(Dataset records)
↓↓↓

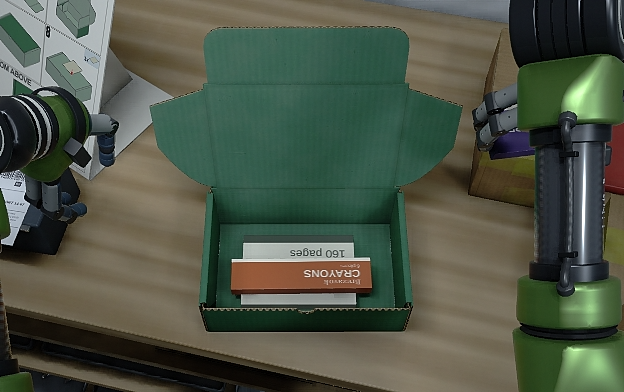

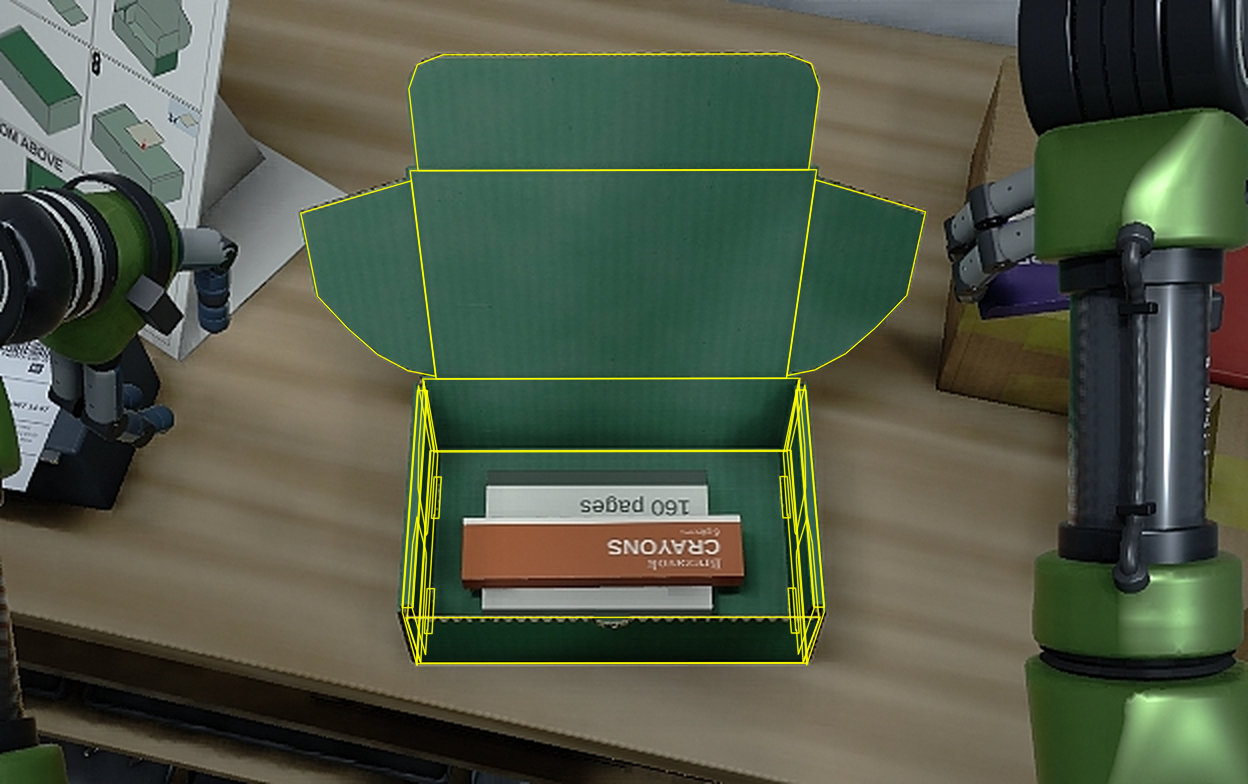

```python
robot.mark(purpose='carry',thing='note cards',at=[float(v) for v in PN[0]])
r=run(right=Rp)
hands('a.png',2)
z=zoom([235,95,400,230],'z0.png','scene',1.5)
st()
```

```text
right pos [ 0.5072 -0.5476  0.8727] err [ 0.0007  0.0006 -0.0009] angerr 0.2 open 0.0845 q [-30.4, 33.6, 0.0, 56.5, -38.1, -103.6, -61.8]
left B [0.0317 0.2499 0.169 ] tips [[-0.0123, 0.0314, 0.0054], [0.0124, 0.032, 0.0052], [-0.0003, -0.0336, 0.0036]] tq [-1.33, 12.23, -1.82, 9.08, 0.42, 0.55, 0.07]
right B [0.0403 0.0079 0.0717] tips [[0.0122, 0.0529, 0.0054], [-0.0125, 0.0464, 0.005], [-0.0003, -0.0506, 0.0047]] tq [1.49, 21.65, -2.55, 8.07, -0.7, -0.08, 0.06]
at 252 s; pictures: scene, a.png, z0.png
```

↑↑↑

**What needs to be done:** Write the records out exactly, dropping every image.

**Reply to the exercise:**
```python
robot.mark(purpose='carry',thing='note cards',at=[float(v) for v in PN[0]])
r=run(right=Rp)
hands('a.png',2)
z=zoom([235,95,400,230],'z0.png','scene',1.5)
st()
```

```text
right pos [ 0.5072 -0.5476  0.8727] err [ 0.0007  0.0006 -0.0009] angerr 0.2 open 0.0845 q [-30.4, 33.6, 0.0, 56.5, -38.1, -103.6, -61.8]
left B [0.0317 0.2499 0.169 ] tips [[-0.0123, 0.0314, 0.0054], [0.0124, 0.032, 0.0052], [-0.0003, -0.0336, 0.0036]] tq [-1.33, 12.23, -1.82, 9.08, 0.42, 0.55, 0.07]
right B [0.0403 0.0079 0.0717] tips [[0.0122, 0.0529, 0.0054], [-0.0125, 0.0464, 0.005], [-0.0003, -0.0506, 0.0047]] tq [1.49, 21.65, -2.55, 8.07, -0.7, -0.08, 0.06]
at 252 s; pictures: scene, a.png, z0.png
```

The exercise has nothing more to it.